De Gelderse roos (Viburnum opulus) is een struik of lage boom uit de muskuskruidfamilie (Adoxaceae). De soort komt van nature ook voor in de Benelux. De plant kan van 1,5 tot 6 m hoog worden. maar is meestal tot 3 m hoog. De Gelderse roos is in Nederland vooral te vinden in het rivierengebied langs kreken of strangen.

Gelderse Roos

De Gelderse roos bloeit in mei en juni met witte bloemen die in platte tuilen voorkomen. De randbloemen zijn steriel, de overige bloemen zijn fertiel (vruchtbaar). De randbloemen hebben de functie om insecten te lokken. De bloem wordt door insecten bezocht vanwege de nectar.

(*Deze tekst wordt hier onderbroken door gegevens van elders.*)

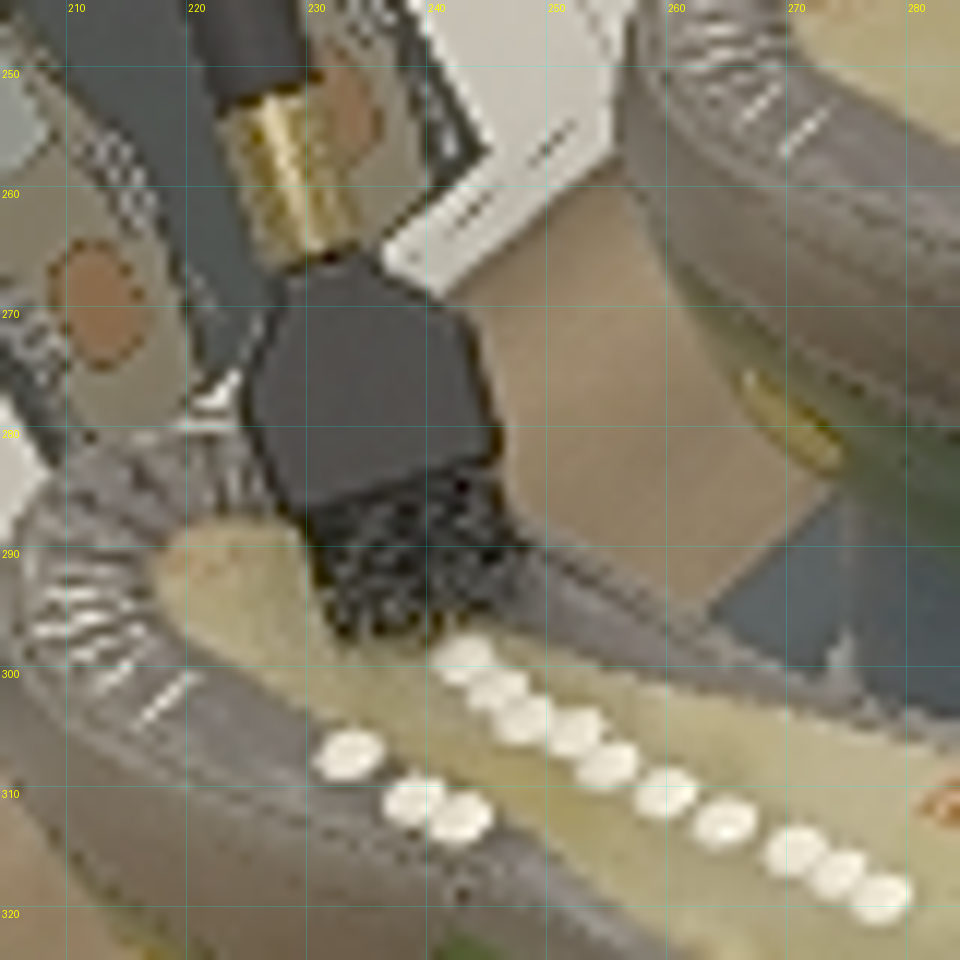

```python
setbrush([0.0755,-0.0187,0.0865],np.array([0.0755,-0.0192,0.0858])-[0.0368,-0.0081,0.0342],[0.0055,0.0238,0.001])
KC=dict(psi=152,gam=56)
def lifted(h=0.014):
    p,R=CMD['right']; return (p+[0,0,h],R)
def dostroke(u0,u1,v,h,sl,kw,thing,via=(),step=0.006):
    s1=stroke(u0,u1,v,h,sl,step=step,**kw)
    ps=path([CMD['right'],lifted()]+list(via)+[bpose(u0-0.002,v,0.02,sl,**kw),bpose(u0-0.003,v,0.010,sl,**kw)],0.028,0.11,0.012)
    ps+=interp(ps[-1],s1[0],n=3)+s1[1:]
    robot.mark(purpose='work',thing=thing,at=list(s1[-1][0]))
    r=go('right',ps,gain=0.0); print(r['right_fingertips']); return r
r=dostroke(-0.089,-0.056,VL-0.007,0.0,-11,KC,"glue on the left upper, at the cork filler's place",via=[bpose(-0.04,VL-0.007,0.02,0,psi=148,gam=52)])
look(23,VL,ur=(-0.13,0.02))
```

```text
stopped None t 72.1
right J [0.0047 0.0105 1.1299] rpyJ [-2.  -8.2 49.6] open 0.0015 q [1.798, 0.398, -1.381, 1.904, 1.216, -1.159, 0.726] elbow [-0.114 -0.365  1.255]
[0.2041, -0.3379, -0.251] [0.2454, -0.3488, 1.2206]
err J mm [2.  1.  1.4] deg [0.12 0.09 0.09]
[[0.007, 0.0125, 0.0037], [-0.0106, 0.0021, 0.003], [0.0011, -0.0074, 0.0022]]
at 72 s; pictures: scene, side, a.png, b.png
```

Na de bloei komen er hangende trosjes met bessen, die lang aan de struik blijven zitten. De vruchten bevatten coumarinen, diterpenen en glycosiden. De rode vruchten hebben een zure en bittere smaak en zijn voor de mens eetbaar, maar zijn in grote hoeveelheden rauw licht giftig. In sommige landen worden de bessen verwerkt tot jam. De bessen kunnen goed de winter doorstaan en worden vaak gegeten door Pestvogels. De hoeveelheden suikers nemen zelfs toe in de winter. Ook worden de bessen gegeten door vogelsoorten als goudvink, grote lijster en roodborst.

Een populair ras is veel in tuinen te vinden: Viburnum opulus 'Rosea'. Deze struik heeft steriele bloemen die van groenig geel naar wit verkleuren en ook wel sneeuwbal wordt genoemd. Steriele bloemen leven langer dan fertiele. Maar dit betekent dat de struik dus ook geen bessen vormt. De bessen in combinatie met naar rood verkleurende bladeren zijn wel te zien bij een laagblijvende vorm van de Gelderse roos: het ras Viburnum opulus 'Compactum'.